It felt like I was standing on the edge of a cliff with nothing but blackness before me. My only choices were to turn around and go back or leap forward into whatever laid beyond. It was the summer of and I was sitting in my first meditation workshop when the teacher started talking about leaps of faith. I realized I was in the midst of one, but the timeliness of the teaching served only to reinforce what I had to do. You see when began, I How to leave a marriage when you have nothing that while on the outside my life looked content on the inside I felt like a shell of the person just doing the motions of life.
I had a stable job doing something I loved one thing I was grateful for. I had a beautiful son another thing I was grateful forand a marriage that translated into a year relationship with one person. However, what gradually built up over those 15 years were compromises that resulted in me changing my expectations and myself. I realized this was at the heart of my emptiness. In trying to save the relationship by changing myself to fix the things that were wrong, I lost sight of who I was.
When I realized I wanted to live life instead of just being a passenger, I decided the first thing I had to do was build my sense of self-worth again. I focused on my strengths and the things I valued about myself. Most importantly, I promised I would always stay true to myself. Over the next several months, the depression that had started to pull at me receded. I felt confident as I started to
How to leave a marriage when you have nothing like my old self again.
I thought that this new found confidence would help me pretend my marriage was okay until my son graduated from high school. Then, I could get a divorce. My parents divorced when I was 12 and I had vowed I would never get a divorce, especially when there were children in the house. And then one day, I came home to my 3-year-old having one of his regular meltdowns. In addition, what kind of relationship would I be modeling for him?
It took me a month to get up the courage to tell my then husband I wanted a divorce. Then, it took other several months to move out. In those months before moving out, I would find myself gripped with sheer terror. Should I backtrack and continue the life I was living because that was familiar? My instincts told me that I was making the right decision even though it went against societal norms of marriage; it went against the promise I made to myself long ago, and it made me feel vulnerable and utterly alone.
Because I embraced my strengths, I was able to be true to myself. I found the courage to follow through with my decision to start a new life despite the fear. In believing in myself, making the hard decisions, and taking that leap of faith, I sprouted my wings and flew. My life transformed before my eyes.
I started a new life where I found my soul mate. A year later, I was promoted to a new position where I worked in the highest office of the agency. Sometimes, the answer is to follow your instincts when they tell you to make the difficult decision, even if it means your world will be turned upside down for a little bit. No matter what, embrace your strengths, stay true to yourself and take that leap of faith…and soar. D is trained in psychology from Stanford University and is an entrepreneur dedicated to helping women of all ages build self-esteem and confidence.
Throughout her life, Jenny has turned life challenges into learning opportunities and built her own self-esteem, which transformed her life. Now, she is using her experiences to create programs that help other women.
Inspire Me 2 Aspire is an online mentoring program for female teens and Love Your True Reflection is a blog where women of all ages can get tips and coaching on building self-esteem and confidence. How many times did it happen to you to know something for sure and to believe that what you knew was the truth, […].

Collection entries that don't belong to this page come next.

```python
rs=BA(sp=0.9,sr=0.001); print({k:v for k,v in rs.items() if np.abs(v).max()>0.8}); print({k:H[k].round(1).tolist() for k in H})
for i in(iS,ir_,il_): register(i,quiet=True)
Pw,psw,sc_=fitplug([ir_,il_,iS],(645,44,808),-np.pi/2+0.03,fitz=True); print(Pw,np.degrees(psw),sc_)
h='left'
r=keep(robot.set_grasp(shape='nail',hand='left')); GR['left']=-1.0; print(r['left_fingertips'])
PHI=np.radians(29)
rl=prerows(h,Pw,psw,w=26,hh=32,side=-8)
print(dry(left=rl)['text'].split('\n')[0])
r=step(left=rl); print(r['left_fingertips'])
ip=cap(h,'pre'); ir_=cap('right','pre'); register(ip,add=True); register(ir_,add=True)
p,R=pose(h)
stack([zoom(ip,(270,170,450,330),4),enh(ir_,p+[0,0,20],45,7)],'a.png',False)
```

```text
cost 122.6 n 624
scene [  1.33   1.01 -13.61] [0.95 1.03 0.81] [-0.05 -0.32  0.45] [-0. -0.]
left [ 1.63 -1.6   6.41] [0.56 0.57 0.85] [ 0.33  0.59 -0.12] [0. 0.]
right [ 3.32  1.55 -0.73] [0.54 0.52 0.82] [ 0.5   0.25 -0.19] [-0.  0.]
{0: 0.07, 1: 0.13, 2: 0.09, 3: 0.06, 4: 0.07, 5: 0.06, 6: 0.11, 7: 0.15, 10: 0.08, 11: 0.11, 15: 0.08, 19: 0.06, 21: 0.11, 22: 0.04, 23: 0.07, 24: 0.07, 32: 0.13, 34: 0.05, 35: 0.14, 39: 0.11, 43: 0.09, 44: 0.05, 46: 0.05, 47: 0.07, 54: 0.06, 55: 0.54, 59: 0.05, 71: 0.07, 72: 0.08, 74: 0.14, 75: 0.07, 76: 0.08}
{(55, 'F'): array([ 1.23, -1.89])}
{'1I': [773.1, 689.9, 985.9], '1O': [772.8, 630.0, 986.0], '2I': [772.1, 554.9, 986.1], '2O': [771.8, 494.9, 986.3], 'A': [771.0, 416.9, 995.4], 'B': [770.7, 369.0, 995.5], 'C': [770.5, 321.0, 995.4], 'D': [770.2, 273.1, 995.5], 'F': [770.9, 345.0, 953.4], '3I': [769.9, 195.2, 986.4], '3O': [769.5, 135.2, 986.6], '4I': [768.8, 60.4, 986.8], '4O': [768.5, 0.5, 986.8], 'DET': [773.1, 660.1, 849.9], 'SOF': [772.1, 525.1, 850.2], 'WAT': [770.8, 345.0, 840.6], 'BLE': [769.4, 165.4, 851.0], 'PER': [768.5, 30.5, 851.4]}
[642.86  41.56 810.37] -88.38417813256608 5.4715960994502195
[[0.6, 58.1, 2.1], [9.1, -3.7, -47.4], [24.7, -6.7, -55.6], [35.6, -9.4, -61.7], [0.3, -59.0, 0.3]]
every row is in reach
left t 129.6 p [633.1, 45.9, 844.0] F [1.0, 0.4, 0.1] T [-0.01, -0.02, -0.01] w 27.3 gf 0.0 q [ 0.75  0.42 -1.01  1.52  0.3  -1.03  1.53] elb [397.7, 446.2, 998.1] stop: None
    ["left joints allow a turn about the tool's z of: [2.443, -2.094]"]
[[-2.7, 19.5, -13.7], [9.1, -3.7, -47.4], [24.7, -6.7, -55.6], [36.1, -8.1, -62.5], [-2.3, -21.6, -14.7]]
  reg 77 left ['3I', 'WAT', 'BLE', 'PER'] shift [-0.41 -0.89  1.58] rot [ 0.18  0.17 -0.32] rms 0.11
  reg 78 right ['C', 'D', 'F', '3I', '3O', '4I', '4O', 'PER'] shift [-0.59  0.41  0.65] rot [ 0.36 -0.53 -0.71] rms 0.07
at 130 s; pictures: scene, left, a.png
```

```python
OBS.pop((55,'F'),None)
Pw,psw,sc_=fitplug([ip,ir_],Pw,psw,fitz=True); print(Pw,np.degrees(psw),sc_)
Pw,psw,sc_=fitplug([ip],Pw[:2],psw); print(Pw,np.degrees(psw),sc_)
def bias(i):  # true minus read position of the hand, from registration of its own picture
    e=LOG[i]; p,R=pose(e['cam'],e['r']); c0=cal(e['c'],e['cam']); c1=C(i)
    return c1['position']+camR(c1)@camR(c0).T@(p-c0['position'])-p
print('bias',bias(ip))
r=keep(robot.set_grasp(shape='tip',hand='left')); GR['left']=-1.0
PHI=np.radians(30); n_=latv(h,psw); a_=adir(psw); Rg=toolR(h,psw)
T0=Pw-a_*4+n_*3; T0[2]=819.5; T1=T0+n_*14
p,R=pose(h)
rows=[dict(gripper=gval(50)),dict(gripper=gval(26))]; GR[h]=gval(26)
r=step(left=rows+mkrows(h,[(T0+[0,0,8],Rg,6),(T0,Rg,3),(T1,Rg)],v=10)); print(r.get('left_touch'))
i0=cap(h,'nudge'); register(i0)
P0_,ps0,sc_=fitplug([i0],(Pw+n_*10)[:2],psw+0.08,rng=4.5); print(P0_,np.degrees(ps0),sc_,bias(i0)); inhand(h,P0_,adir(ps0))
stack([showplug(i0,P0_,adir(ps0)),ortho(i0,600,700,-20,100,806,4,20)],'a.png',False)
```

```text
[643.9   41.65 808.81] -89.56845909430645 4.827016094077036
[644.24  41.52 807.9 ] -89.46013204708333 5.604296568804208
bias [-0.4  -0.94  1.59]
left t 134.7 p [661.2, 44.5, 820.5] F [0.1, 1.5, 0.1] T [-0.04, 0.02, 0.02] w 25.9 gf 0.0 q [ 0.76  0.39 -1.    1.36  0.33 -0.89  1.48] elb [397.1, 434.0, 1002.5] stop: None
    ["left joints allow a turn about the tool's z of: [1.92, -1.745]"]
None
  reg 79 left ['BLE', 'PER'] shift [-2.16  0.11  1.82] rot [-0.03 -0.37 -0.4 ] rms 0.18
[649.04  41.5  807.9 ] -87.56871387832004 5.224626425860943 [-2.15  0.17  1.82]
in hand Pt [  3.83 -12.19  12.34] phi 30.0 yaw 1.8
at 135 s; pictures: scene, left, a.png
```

Today I choose not to struggle anymore, today I choose not to fight against the whole universe, against what is, against the present […]. What You Resist, Persists! Being in a toxic marriage can be crippling.
If you've already tried all the usual ways to fix things and nothing has worked, it's time to get out.
When leaving a message on this page, please be sensitive to the fact that you are responding to a real person in So you can see why we need to ask for your help. Well if you have nothing then you have nothing to loose.
Making the decision to leave your husband is life-changing and there are If you 've repeatedly brought up the problems in your marriage and your. lives, or do you have reasons to believe your children should have nothing to do with him?.